The end of the trading week likely can't come fast enough for Vanda Pharmaceuticals (VNDA). The commercial-stage biotech's stock took an almost 6% hit on Thursday, following some dispiriting news about one of its investigational drugs. That compared unfavorably to the 1.7% increase in the S&P 500 index during that session.

Stomach-disorder drug rejected

Bad news about a pipeline product is a fact of life in the biotech and pharmaceutical industries, but it's always an uncomfortable experience for companies and their investors. Before market open Thursday, Vanda disclosed that the U.S. Food and Drug Administration (FDA) declined to approve the company's New Drug Application (NDA) for tradipitant in the treatment of the stomach disorder gastroparesis.

The FDA detailed the reasons for its rejection in a Complete Response Letter (CRL). In a press release, Vanda responded: "The CRL was conclusory in nature, generally disregarded the evidence provided and instead suggested that Vanda conduct additional studies with a design and duration inconsistent with the advice of key experts in the field and not appropriate based on the scientific understanding and natural course of the disorder."

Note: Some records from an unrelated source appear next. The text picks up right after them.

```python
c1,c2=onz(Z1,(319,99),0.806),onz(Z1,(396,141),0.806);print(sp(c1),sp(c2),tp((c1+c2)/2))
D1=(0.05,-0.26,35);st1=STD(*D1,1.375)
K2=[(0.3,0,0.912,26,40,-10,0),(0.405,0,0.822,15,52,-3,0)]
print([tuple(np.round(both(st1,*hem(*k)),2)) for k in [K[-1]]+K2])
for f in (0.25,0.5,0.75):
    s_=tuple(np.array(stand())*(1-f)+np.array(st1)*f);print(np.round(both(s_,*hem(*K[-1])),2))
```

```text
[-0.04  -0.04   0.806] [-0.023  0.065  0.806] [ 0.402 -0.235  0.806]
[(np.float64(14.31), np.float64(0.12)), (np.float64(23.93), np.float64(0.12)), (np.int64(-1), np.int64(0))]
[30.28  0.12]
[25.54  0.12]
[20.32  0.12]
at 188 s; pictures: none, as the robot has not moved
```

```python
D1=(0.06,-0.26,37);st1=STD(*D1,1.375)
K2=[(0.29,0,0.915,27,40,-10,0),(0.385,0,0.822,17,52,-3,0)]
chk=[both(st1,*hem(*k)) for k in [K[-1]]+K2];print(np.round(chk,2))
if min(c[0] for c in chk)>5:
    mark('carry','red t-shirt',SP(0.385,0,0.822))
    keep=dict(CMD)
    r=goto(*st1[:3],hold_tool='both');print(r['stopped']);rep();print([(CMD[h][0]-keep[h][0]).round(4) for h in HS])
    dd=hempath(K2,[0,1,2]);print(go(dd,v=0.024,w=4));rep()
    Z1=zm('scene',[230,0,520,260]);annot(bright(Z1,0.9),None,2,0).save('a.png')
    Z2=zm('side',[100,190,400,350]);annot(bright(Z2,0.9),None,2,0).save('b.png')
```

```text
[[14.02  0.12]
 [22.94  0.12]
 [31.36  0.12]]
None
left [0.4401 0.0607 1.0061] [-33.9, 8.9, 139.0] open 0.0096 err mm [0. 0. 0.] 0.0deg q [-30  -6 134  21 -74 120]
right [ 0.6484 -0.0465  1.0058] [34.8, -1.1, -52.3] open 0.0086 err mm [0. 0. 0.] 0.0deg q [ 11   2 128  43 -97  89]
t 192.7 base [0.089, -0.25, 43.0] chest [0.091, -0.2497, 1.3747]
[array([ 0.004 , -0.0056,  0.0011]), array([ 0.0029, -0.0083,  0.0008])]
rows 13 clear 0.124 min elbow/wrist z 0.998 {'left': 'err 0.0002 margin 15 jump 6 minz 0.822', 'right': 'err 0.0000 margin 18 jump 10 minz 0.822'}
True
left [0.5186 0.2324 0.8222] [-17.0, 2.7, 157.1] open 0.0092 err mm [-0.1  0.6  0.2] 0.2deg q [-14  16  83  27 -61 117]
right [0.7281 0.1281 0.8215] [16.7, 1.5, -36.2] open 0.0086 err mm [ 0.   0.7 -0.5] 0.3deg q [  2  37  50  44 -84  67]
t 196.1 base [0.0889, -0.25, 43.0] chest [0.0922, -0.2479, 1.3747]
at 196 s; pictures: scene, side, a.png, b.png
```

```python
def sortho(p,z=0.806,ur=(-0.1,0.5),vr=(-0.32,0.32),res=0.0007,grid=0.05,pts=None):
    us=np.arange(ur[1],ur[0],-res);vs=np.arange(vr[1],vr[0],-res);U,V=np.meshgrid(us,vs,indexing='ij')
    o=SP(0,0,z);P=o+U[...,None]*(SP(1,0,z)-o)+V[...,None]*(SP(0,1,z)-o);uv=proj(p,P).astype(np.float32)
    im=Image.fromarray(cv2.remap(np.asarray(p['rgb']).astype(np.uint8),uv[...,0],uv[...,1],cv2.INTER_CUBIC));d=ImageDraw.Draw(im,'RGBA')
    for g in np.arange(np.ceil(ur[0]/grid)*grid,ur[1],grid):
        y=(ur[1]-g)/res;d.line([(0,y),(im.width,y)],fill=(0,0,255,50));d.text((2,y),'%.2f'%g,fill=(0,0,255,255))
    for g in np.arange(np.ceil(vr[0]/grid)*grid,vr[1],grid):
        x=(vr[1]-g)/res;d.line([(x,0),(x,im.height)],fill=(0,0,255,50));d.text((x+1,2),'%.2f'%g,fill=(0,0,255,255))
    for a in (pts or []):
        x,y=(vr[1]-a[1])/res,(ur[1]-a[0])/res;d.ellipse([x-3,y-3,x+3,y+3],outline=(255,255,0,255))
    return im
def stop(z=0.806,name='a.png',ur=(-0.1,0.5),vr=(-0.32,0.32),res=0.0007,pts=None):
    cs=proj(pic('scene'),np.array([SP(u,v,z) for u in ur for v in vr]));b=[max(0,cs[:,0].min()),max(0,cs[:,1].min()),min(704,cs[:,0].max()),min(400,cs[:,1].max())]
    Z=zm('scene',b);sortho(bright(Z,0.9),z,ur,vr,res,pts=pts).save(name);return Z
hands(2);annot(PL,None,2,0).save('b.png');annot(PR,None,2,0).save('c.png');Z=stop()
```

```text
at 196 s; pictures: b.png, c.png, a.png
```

The company also argued that the FDA delayed taking action by over 185 days, which is longer than the 180-day limit for the agency to either approve a submission or provide a chance for a hearing.

Not giving up

Vanda is attempting to develop tradipitant for two other indications besides gastroparesis: It's also being tested for motion sickness and for atopic dermatitis, a skin disorder. Of the trio, the company has only submitted gastroparesis as an indication for FDA approval.

The biotech said that it will continue to pursue commercialization of the drug. It also pledged to continue support for an expanded-access program that provides the clinical-stage medication to a small group of gastroparesis patients.